(TibetanReview.net, Nov13’24) –As China continues a grim, so far futile effort to boost its population growth by encouraging more marriages and births, the China Statistical Yearbook 2024 recently released by the National Bureau of Statistics, shows that the country’s total population dropped for the second consecutive year in 2023. Only eight provincial-level regions recorded a positive natural population growth rate last year, topped, apparently, by Tibet Autonomous Region (TAR), according to China’s official chinadaily.com.cn Nov 13.
The big worry raised by this revelation is that China’s policy to encourage mainland Chinese to immigrate to the region to dilute its ethnic Tibetan population continues under President Xi Jinping’s Sinicization policy.
While the report did not say in so many words that the TAR topped the provincial-level population growth rate, it cited the yearbook as saying the top three regions in terms of natural population growth rates last year were the TAR, the Ningxia Hui autonomous region and Guizhou province, citing them in that order.
Bemoaning the overall decline in the country’s population, given its adverse implications for the country’s economic future, the report said Fujian, Jiangxi and Zhejiang provinces had shifted from positive to negative population growth.
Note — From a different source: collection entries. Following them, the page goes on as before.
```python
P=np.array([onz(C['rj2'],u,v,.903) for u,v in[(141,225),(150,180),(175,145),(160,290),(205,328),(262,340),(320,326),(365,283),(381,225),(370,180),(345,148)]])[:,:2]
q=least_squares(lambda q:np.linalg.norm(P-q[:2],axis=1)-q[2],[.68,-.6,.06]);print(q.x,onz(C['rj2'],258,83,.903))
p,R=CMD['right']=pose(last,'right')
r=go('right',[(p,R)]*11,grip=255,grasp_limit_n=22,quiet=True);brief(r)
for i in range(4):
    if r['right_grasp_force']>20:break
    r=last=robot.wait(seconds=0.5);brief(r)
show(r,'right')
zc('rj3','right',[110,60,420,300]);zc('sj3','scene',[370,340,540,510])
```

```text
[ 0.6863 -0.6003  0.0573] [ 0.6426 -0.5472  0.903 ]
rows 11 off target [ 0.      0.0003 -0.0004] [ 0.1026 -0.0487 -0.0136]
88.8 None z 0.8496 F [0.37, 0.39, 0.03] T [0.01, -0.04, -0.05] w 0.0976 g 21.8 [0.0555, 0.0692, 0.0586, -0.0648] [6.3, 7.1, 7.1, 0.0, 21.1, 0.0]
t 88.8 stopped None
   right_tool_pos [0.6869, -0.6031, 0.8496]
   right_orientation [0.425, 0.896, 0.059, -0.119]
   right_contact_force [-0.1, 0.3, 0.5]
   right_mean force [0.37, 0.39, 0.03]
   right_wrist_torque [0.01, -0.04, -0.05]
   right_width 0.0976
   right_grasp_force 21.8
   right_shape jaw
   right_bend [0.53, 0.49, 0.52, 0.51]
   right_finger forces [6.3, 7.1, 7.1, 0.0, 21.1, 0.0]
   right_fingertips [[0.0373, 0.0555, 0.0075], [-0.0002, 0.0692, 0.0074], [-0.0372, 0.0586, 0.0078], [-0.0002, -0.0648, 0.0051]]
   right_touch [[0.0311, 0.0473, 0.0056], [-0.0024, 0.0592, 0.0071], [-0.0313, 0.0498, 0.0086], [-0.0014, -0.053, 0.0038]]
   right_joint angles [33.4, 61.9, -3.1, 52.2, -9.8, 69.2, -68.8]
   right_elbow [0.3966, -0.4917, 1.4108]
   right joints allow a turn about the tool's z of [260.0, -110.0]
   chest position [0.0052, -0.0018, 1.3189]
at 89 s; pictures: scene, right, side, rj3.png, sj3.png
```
China’s total population dropped for the second consecutive year in 2023, decreasing by roughly 2.08 million to 1.41 billion. The total number of newborns in the country for the year was 9.02 million, with a birth rate of 6.39 per thousand, the report cited the yearbook as saying.
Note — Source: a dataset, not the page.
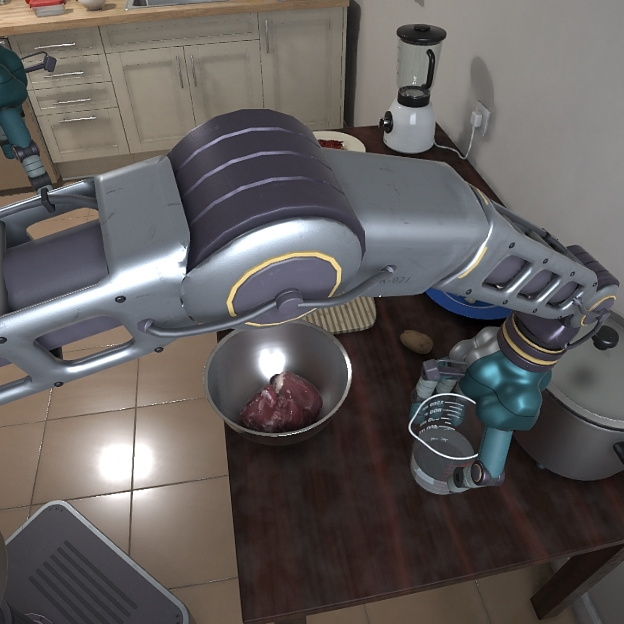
The five provincial-level regions with the lowest birth rates last year were stated to be Tianjin, Shanghai and the provinces of Liaoning, Jilin and Heilongjiang. Heilongjiang had the lowest birth rate at only 2.92 per thousand.
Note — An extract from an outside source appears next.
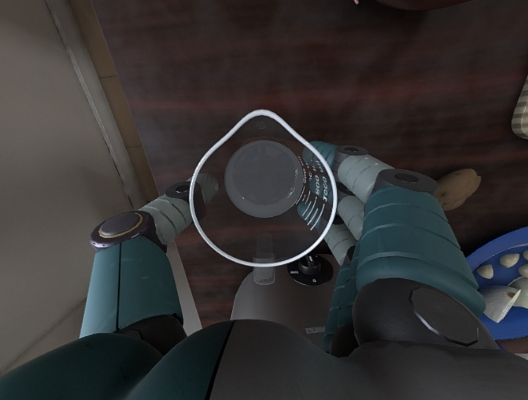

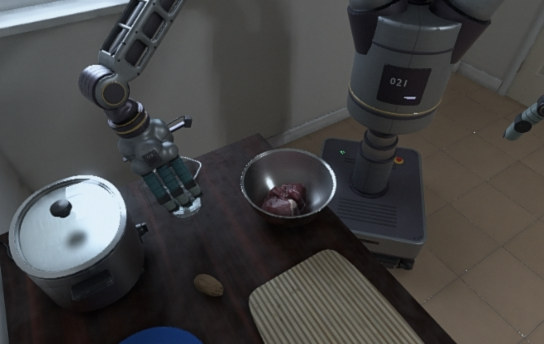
Nationwide, the country’s current total fertility rate — the average number of babies born to each woman of reproductive age — has fallen to a concerning level of around 1, the report cited the latest government statistics as showing.
The PRC’s total fertility rate fell below the replacement level of 2.1 to 2.08 in 1992, and the low fertility trend has continued over the past three decades, Yuan Xin, a professor at Nankai University and vice-president of the China Population Association, has noted.
He has said the challenge to raise fertility rates is a long process and comes with extremely high costs.
Guangdong province registered just over 1 million newborns last year, the highest in the country for the sixth consecutive year, according to the yearbook. But this was partly because of Guangdong’s relatively developed economy which, in Yuan’s view, attracts a significant number of people from other provinces, especially young people.
In the case of the TAR, it is a slew of government incentives designed to implement President Xi’s call for its Sinicization which attracts a significant number of people from mainland China.